Ancrene Wisse (also known as the Ancrene Riwle or Guide for Anchoresses) is an anonymous monastic rule (or manual) for female anchorites ("anchoresses") written in the early 13th century.
The work consists of eight parts. Parts 1 and 8 deal with what is called the "Outer Rule" (relating to the anchoresses' exterior life), while Parts 2–7 deal with the "Inner Rule" (relating to the anchoresses' interior life). The didactic and devotional material is supplemented by illustrations and anecdotes, many drawn from everyday life.
The adoption of an anchorite life was widespread all over medieval Europe, and was especially popular in England.
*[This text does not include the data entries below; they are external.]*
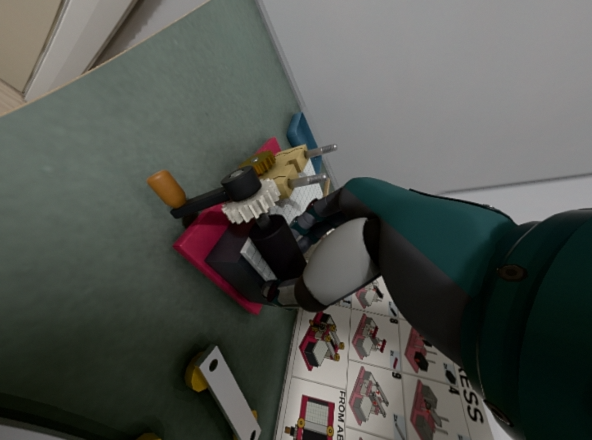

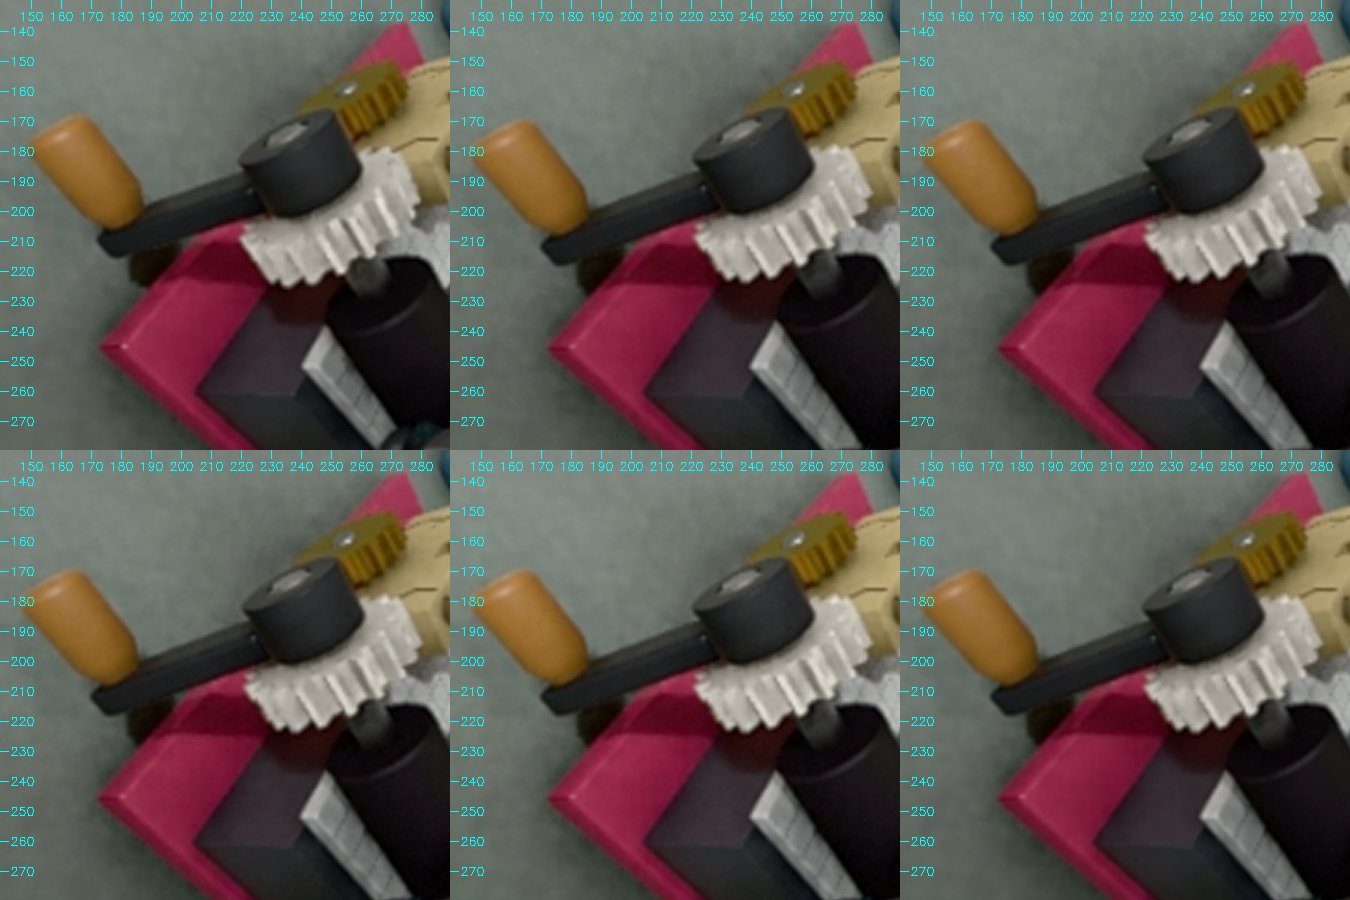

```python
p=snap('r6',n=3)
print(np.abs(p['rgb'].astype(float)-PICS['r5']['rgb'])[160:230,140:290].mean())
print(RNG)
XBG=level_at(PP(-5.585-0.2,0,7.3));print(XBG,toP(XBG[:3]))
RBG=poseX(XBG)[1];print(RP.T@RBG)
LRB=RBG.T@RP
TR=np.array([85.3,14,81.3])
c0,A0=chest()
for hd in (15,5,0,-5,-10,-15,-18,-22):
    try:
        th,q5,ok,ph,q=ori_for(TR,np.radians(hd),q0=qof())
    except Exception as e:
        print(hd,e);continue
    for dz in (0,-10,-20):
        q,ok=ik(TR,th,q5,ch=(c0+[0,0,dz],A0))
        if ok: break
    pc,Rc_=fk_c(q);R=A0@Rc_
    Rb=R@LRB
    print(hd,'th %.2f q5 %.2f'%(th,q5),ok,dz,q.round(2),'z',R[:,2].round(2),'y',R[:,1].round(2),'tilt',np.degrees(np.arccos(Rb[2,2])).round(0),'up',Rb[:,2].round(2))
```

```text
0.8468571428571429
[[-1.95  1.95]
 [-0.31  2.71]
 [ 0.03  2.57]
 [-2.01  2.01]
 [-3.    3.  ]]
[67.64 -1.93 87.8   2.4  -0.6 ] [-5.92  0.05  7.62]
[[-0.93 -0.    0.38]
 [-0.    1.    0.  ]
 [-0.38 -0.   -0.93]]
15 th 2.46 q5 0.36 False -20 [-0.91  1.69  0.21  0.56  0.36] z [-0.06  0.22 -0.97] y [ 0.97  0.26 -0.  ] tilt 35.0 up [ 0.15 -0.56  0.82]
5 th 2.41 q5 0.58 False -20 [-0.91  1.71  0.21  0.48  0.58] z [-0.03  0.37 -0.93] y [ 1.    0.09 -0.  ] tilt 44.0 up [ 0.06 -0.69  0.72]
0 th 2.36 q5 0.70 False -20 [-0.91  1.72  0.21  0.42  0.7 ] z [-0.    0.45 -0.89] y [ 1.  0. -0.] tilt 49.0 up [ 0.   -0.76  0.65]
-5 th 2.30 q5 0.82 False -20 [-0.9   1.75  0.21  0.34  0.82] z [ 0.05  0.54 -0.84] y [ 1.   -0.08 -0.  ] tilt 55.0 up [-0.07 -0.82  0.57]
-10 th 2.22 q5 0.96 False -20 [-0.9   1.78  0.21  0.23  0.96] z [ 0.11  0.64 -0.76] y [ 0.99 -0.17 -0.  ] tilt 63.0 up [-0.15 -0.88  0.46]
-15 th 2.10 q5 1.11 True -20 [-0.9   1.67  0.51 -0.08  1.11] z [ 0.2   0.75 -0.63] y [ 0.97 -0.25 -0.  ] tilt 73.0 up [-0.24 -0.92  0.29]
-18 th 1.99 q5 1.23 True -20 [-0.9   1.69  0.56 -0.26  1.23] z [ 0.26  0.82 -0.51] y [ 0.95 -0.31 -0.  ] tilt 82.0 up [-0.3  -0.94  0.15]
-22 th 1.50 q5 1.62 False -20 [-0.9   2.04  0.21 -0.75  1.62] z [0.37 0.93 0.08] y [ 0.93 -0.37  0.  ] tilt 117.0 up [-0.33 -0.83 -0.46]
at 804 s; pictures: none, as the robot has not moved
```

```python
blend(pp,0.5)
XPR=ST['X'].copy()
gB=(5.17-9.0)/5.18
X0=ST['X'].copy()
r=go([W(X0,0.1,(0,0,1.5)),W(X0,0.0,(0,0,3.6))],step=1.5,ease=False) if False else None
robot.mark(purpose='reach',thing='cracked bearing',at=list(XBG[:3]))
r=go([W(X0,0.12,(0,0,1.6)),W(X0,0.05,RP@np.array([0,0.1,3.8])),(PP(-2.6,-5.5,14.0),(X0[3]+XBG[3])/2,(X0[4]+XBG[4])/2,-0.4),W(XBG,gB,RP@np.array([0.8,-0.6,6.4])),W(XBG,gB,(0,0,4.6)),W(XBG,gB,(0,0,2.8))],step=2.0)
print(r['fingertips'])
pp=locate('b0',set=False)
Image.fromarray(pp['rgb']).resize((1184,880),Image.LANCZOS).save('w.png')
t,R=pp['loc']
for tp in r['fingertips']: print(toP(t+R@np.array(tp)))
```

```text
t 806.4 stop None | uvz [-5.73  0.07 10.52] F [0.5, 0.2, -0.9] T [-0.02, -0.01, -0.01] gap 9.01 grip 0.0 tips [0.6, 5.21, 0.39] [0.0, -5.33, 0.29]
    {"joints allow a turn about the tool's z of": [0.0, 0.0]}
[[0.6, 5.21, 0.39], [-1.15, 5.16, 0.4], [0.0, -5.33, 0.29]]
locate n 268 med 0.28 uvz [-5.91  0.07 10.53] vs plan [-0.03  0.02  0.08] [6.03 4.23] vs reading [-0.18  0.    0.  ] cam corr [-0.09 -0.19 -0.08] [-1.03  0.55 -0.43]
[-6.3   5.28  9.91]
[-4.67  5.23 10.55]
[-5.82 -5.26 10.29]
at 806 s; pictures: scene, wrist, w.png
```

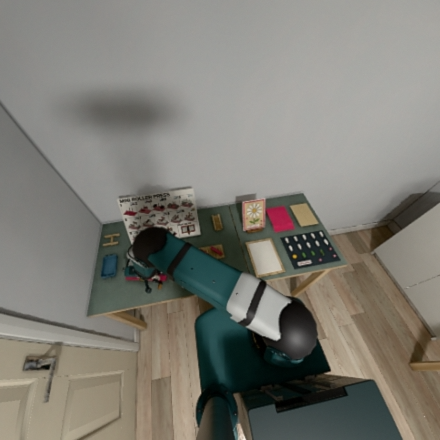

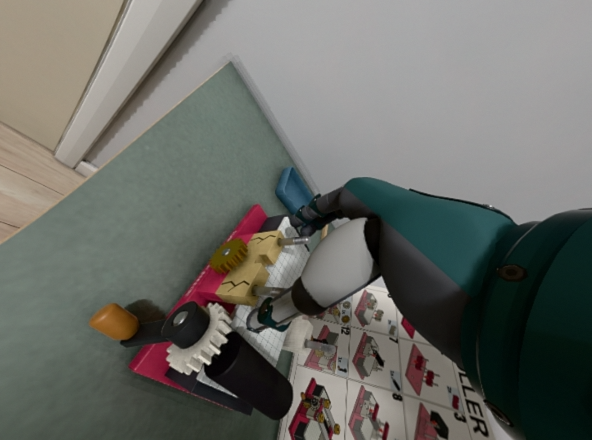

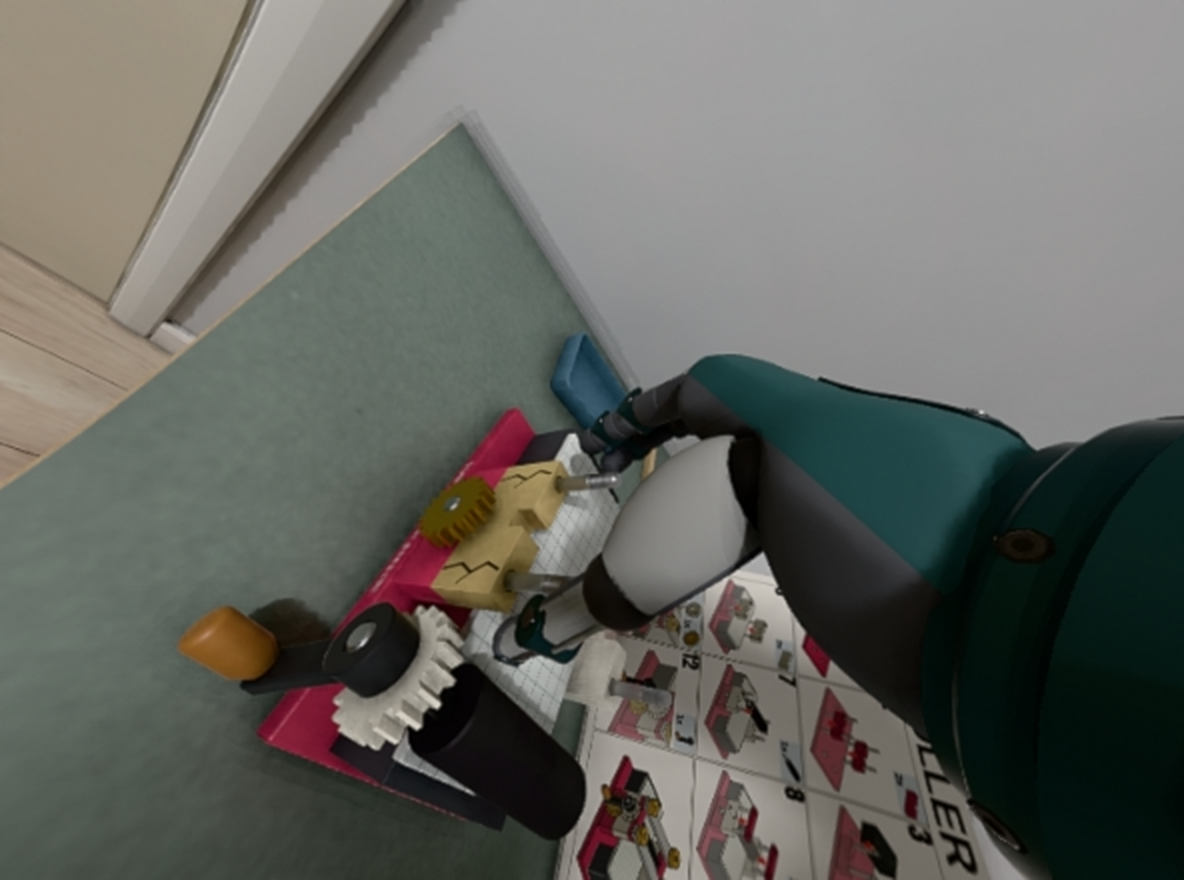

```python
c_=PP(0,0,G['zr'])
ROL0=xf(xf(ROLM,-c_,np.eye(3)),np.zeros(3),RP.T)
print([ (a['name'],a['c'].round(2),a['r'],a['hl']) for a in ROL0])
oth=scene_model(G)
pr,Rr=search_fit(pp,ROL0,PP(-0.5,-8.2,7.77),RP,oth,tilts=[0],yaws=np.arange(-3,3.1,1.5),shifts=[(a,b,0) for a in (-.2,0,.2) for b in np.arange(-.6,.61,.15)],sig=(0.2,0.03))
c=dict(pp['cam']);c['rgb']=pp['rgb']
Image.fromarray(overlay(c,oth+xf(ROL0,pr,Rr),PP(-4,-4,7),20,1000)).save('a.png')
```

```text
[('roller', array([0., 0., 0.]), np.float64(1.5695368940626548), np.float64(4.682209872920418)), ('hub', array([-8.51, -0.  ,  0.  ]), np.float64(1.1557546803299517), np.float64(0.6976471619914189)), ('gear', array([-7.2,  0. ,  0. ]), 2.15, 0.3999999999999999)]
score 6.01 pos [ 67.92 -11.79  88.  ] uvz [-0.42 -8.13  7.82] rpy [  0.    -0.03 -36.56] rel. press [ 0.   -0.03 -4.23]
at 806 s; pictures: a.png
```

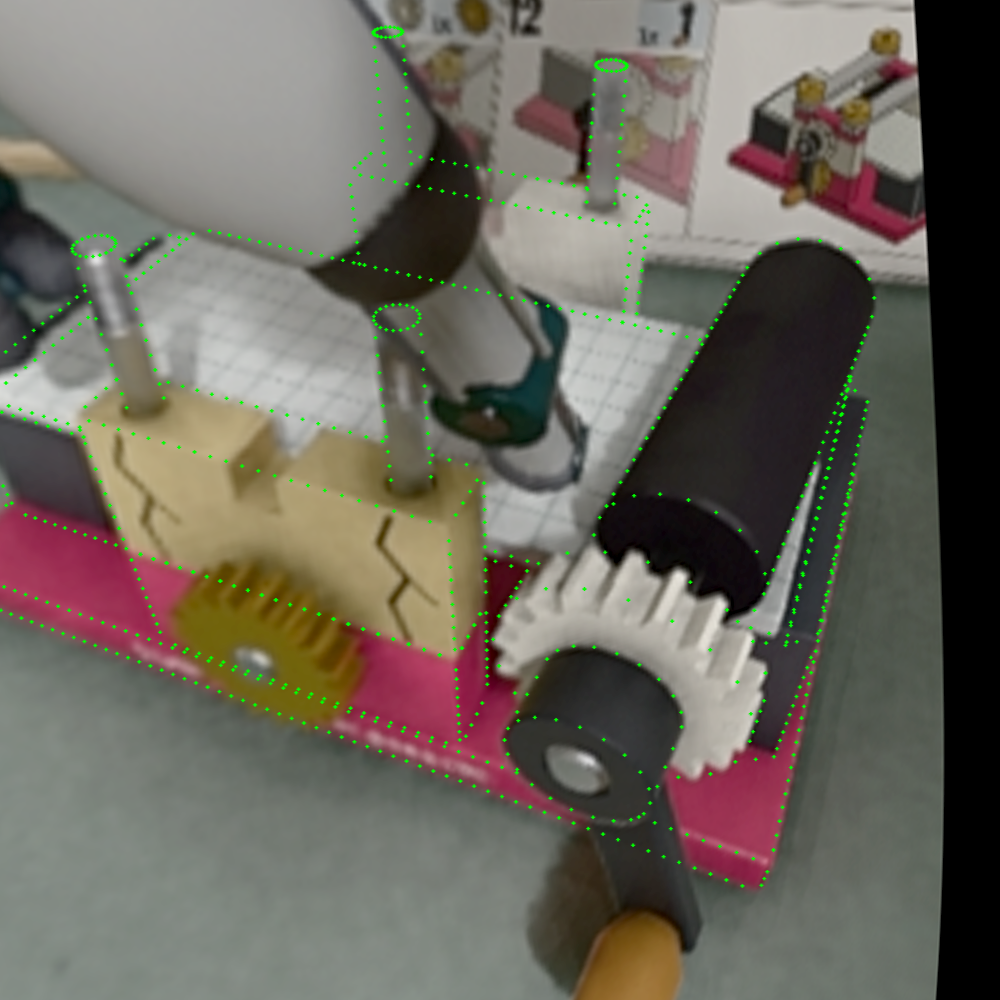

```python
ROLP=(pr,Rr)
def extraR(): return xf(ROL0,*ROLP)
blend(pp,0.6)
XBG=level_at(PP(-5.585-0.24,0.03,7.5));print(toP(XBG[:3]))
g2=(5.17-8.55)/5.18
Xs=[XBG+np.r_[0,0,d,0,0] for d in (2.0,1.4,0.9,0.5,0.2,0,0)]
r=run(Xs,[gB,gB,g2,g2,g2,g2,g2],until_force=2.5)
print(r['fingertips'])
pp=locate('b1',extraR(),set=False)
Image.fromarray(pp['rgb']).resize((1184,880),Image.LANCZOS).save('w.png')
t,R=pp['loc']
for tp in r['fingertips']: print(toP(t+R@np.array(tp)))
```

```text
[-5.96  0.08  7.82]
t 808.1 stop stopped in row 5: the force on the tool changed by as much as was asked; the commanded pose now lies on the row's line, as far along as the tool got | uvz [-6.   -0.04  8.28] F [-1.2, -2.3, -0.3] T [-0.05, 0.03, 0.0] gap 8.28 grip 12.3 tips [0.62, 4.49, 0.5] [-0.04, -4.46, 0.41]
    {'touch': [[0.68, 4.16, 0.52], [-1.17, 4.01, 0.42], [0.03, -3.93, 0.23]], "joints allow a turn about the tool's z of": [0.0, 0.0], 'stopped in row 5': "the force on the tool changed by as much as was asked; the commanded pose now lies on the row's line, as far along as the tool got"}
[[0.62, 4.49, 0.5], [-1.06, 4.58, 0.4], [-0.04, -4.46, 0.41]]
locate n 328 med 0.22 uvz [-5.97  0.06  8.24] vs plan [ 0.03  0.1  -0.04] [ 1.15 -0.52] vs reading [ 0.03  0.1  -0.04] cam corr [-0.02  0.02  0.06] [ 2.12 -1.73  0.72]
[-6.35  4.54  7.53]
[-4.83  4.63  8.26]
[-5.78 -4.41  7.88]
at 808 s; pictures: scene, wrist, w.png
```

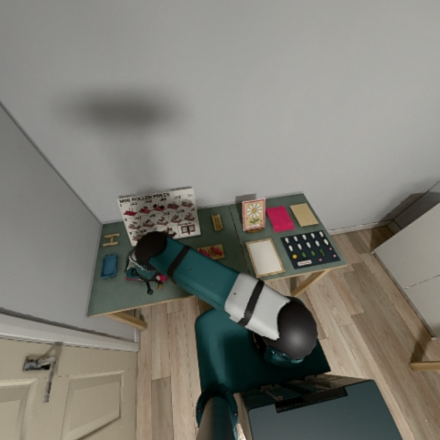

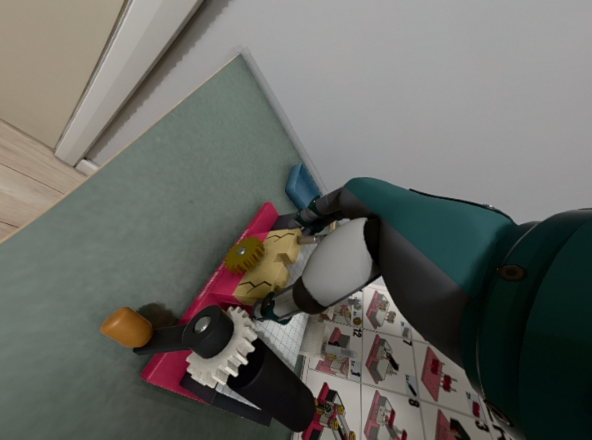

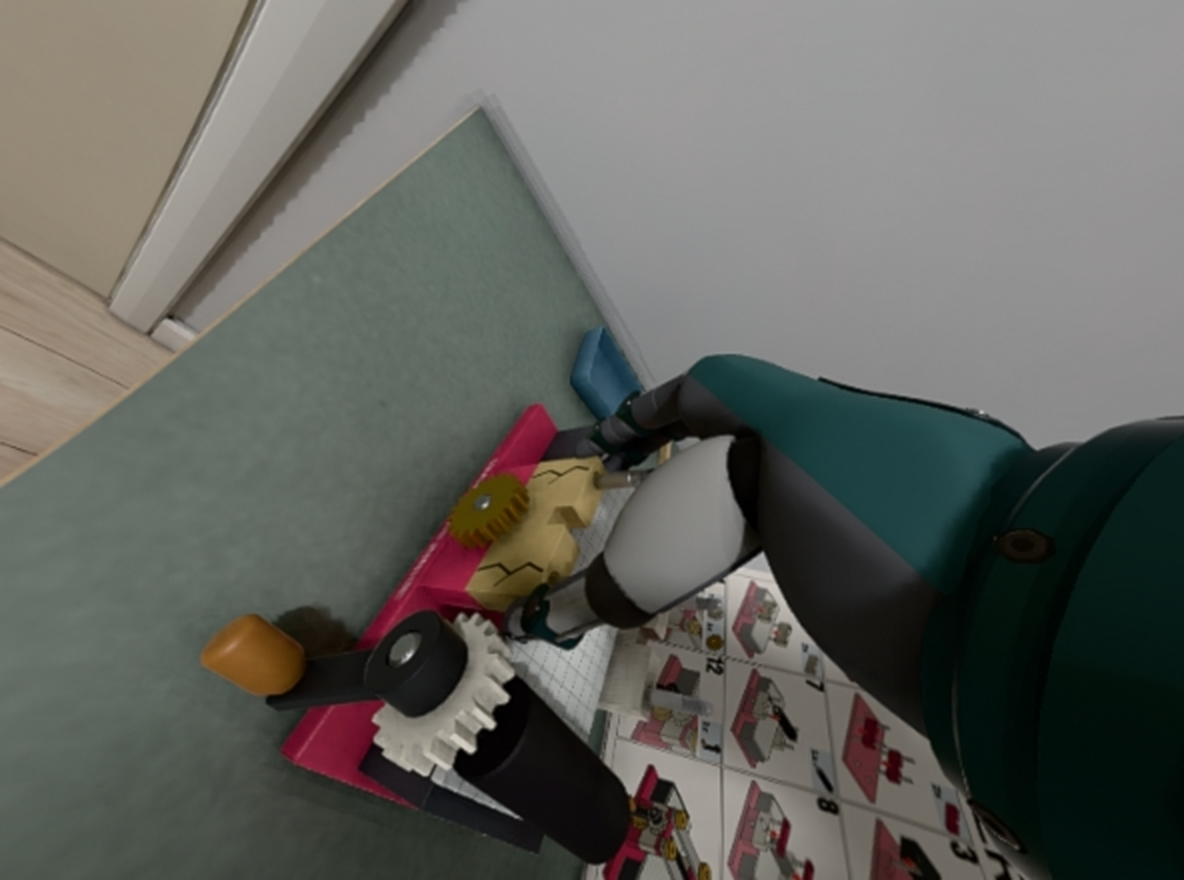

By the early thirteenth century, the lives of anchorites or anchoresses was considered distinct from that of hermits. The hermit vocation permitted a change of location, whereas the anchorites were bound to one place of enclosure, generally a cell connected to a church.
Ancrene Wisse was originally composed for three sisters who chose to enter the contemplative life. In the early twentieth century, it was thought that this might be Kilburn Priory near the medieval City of London, and attempts were made to date the work to the early twelfth century and to identify the author as a Godwyn, who led the house until 1130. More recent works have criticised this view, most notably because the dialect of English in which the work is written clearly originates from somewhere in the English West Midlands, not far from the Welsh border.
An important step forward was taken by Geoffrey Shepherd in the production of his edition of parts six and seven of the work, in which he showed that the author's reading was extensive. Shepherd linked the author's interests with those of a generation of late twelfth-century English and French scholars at the University of Paris, including Peter the Cantor and Stephen Langton. Shepherd suggested that the author was a scholarly man, though writing in English in the provinces, who was kept up to date with what was said and being written in the centres of learning of his day.
EJ Dobson produced the most influential modern reassessment of the origins of the work, however. Dobson argues that the anchoresses were enclosed near Limebrook in Herefordshire, and that the author was an Augustinian canon at nearby Wigmore Abbey in Herefordshire named Brian of Lingen. Bella Millett has subsequently argued that the author was in fact a Dominican rather than an Augustinian, though this remains controversial.